Dugaan Penyerangan Berujung Pembakaran dan Korban Luka Bacok
Peristiwa ini bermula pada Sabtu, 6 Juni 2026 sekitar pukul 11.30 WIB, ketika sekelompok orang diduga melakukan penyerangan ke kawasan Kelompok Tani Sumber Sari. Dalam insiden tersebut, seorang pekerja bernama Ilham (35) mengalami luka bacok, sementara sejumlah aset kelompok tani diduga dibakar.
Berdasarkan laporan korban, kebakaran menghanguskan dua unit barak karyawan, satu gudang pupuk, satu unit truk, empat sepeda motor, dua mesin genset, mesin chainsaw, berbagai peralatan kerja, puluhan ton pupuk, pakaian karyawan, serta inventaris lainnya.
Akibat kejadian tersebut, kerugian materi diperkirakan mencapai sekitar Rp500 juta.
Kasus ini telah dilaporkan ke Polres Labuhanbatu dengan Nomor LP/B/890/VI/2026/SPKT/POLRES LABUHANBATU/POLDA SUMATERA UTARA, tertanggal 20 Juni 2026.
Pemeriksaan TKP Jadi Sorotan
Dalam proses olah TKP, penyidik menelusuri sejumlah titik yang diduga menjadi lokasi pembakaran. Para saksi juga diminta memperagakan posisi dan kronologi kejadian sebagai bagian dari penguatan alat bukti dalam proses penyidikan.

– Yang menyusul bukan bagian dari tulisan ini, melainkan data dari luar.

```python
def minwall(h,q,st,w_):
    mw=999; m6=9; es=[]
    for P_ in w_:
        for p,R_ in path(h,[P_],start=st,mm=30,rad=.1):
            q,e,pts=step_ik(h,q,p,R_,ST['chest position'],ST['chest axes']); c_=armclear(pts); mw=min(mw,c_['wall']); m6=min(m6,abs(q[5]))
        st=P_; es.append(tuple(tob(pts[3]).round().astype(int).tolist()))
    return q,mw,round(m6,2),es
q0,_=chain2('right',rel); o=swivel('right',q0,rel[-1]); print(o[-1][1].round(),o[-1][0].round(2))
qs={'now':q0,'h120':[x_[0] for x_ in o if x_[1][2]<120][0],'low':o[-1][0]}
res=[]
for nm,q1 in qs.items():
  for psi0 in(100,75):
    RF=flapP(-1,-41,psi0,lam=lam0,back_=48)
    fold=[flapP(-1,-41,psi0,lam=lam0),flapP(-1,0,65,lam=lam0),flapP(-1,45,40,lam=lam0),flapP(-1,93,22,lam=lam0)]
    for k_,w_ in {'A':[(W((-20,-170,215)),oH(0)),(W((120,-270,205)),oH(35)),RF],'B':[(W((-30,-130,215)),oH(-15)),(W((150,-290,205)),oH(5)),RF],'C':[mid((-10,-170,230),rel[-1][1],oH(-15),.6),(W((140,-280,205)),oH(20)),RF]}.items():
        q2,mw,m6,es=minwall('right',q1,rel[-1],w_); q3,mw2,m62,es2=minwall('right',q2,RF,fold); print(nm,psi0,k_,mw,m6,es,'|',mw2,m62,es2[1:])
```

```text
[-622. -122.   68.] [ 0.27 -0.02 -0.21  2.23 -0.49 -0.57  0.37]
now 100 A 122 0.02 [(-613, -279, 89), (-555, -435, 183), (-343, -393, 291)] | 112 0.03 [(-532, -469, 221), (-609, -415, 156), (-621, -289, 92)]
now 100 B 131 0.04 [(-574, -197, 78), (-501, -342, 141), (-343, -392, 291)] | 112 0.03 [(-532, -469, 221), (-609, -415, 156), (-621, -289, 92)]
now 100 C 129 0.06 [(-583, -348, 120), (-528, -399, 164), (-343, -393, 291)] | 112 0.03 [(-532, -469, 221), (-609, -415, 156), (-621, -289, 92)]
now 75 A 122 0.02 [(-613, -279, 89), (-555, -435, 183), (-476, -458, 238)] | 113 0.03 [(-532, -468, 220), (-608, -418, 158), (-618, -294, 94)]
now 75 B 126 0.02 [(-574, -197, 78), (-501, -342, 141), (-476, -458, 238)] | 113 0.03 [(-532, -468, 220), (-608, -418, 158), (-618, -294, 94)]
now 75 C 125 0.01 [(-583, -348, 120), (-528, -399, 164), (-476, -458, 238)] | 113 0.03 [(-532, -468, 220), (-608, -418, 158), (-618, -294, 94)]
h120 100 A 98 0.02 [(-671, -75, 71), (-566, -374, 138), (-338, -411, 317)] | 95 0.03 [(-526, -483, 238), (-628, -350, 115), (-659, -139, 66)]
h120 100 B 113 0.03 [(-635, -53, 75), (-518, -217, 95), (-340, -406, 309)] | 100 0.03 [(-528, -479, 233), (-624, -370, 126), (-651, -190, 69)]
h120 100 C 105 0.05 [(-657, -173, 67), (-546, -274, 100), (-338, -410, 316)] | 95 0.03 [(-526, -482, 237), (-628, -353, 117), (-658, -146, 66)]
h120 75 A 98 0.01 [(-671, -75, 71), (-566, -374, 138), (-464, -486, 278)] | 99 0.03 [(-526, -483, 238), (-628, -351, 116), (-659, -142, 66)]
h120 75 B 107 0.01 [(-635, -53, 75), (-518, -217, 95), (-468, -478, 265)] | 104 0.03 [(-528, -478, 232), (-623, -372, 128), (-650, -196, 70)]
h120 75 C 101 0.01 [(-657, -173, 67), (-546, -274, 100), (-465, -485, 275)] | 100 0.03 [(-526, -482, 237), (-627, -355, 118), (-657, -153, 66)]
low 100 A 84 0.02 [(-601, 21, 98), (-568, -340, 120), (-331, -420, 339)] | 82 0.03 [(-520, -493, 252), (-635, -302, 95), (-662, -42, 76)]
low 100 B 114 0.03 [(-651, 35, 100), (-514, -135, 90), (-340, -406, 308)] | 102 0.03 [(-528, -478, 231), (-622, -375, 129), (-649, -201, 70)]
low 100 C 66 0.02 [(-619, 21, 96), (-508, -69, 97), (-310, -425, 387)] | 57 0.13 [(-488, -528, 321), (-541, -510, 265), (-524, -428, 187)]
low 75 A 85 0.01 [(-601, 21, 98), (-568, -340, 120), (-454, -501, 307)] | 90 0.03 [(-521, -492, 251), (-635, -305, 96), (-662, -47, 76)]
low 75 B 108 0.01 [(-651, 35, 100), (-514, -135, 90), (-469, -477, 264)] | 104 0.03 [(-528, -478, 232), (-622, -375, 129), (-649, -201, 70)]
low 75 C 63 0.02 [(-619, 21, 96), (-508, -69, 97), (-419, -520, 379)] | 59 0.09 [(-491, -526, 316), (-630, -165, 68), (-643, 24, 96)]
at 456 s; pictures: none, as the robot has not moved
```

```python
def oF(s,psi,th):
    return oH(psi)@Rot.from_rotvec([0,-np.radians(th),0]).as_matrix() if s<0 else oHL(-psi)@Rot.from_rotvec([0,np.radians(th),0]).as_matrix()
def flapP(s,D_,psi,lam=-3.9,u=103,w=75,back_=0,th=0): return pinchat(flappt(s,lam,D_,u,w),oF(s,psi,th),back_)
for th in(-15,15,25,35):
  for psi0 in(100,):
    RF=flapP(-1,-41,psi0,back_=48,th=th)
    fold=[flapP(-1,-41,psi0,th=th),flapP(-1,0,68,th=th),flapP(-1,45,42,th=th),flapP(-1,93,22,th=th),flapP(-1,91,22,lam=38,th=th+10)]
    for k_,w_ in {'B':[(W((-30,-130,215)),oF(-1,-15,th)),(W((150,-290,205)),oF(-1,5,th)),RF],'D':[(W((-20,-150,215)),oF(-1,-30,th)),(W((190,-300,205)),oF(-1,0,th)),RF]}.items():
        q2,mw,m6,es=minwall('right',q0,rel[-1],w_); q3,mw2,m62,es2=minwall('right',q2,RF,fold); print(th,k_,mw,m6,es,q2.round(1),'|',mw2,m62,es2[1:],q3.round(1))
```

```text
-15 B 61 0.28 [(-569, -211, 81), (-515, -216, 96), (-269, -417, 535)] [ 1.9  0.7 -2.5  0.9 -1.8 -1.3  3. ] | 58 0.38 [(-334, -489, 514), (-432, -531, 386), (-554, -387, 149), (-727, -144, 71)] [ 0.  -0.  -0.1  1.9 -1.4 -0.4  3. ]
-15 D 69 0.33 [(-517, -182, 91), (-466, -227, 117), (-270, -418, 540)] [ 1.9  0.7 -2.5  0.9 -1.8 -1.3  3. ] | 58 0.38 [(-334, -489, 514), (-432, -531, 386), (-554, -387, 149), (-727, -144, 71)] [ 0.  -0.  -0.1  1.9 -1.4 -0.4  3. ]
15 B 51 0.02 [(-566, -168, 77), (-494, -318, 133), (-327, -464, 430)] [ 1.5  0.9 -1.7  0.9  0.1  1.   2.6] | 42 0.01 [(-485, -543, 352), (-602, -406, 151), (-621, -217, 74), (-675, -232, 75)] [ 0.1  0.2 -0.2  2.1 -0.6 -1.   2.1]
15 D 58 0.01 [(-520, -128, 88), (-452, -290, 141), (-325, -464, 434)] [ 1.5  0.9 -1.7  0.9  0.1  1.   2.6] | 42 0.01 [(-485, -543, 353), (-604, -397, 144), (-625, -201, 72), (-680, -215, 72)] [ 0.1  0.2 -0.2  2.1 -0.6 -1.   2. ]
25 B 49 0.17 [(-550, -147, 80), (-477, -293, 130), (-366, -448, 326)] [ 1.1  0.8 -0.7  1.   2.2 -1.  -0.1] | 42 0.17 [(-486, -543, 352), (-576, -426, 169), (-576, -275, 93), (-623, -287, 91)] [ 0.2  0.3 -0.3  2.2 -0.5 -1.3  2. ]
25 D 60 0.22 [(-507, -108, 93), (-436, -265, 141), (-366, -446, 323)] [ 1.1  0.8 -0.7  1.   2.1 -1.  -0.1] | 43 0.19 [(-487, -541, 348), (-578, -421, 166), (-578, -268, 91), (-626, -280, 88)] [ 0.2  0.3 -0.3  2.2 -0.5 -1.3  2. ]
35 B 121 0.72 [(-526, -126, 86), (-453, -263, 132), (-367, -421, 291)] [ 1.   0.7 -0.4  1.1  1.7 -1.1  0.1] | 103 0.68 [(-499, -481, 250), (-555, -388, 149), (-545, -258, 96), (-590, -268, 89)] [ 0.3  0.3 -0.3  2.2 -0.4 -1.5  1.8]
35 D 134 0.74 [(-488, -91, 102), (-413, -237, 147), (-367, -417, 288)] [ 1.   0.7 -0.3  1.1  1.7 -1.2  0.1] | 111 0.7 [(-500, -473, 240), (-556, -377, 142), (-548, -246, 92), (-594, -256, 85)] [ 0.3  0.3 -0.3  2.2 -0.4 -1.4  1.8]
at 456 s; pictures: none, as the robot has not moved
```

Namun, pelaksanaan pemeriksaan TKP yang baru dilakukan hampir dua bulan setelah laporan diterima menjadi perhatian pihak korban. Mereka menilai keterlambatan tersebut berpotensi memengaruhi kondisi barang bukti di lapangan yang telah berubah akibat faktor cuaca maupun waktu.

Kuasa Hukum Harapkan Penyidikan Berjalan Maksimal
Saat dikonfirmasi Jurnalis Warta Indonesia News TV pada Jumat (31/7/2026) di depan Mapolres Labuhanbatu, kuasa hukum korban Beriman Panjaitan, S.H., M.H., menyampaikan apresiasi atas langkah penyidik yang akhirnya melakukan pemeriksaan lokasi kejadian.
"Kami menghormati langkah penyidik yang akhirnya melakukan pemeriksaan TKP. Namun kami berharap proses ini tidak berhenti sebagai formalitas semata. Seluruh alat bukti, hasil pemeriksaan lokasi, serta keterangan saksi sudah sepatutnya menjadi dasar untuk segera mengungkap pelaku dan menetapkan pihak yang bertanggung jawab sesuai ketentuan hukum," tegasnya.
Diduga Berkaitan dengan Laporan Kekerasan Sebelumnya
Pihak korban menyebut dugaan pembakaran tersebut bukan merupakan peristiwa yang berdiri sendiri. Sebelumnya, seorang pekerja lainnya bernama Nawawi juga menjadi korban pembacokan dan telah melaporkan kejadian tersebut ke Polres Labuhanbatu dengan Nomor LP/B/752/V/2026/SPKT/POLRES LABUHANBATU/POLDA SUMATERA UTARA.
Menurut pihak pelapor, hingga kini penanganan perkara tersebut juga masih menunggu perkembangan lebih lanjut.
Pendiri Kelompok Tani Minta Kepastian Hukum
Pendiri Kelompok Tani Sumber Sari, Drs. Robert Aritonang, menyampaikan bahwa pihaknya telah beberapa kali melaporkan berbagai dugaan tindak pidana yang terjadi di kawasan tersebut, mulai dari dugaan pencurian tandan buah segar (TBS), pengancaman, penganiayaan, hingga pembakaran aset.
Ia berharap seluruh laporan dapat diproses secara profesional, objektif, dan menyeluruh sehingga memberikan kepastian hukum serta rasa keadilan bagi masyarakat.
Pihak korban berharap pemeriksaan TKP yang telah dilakukan menjadi awal percepatan penyidikan. Mereka meminta aparat penegak hukum segera menuntaskan proses penyelidikan, mengidentifikasi pihak-pihak yang diduga terlibat berdasarkan alat bukti yang sah, serta mengambil langkah hukum sesuai ketentuan peraturan perundang-undangan yang berlaku.
Kasus ini masih dalam tahap penyidikan. Hingga berita ini diterbitkan, belum ada keterangan resmi dari pihak kepolisian mengenai penetapan tersangka. WINews TV akan terus memantau perkembangan perkara ini dan menyajikan informasi secara berimbang sesuai fakta yang diperoleh.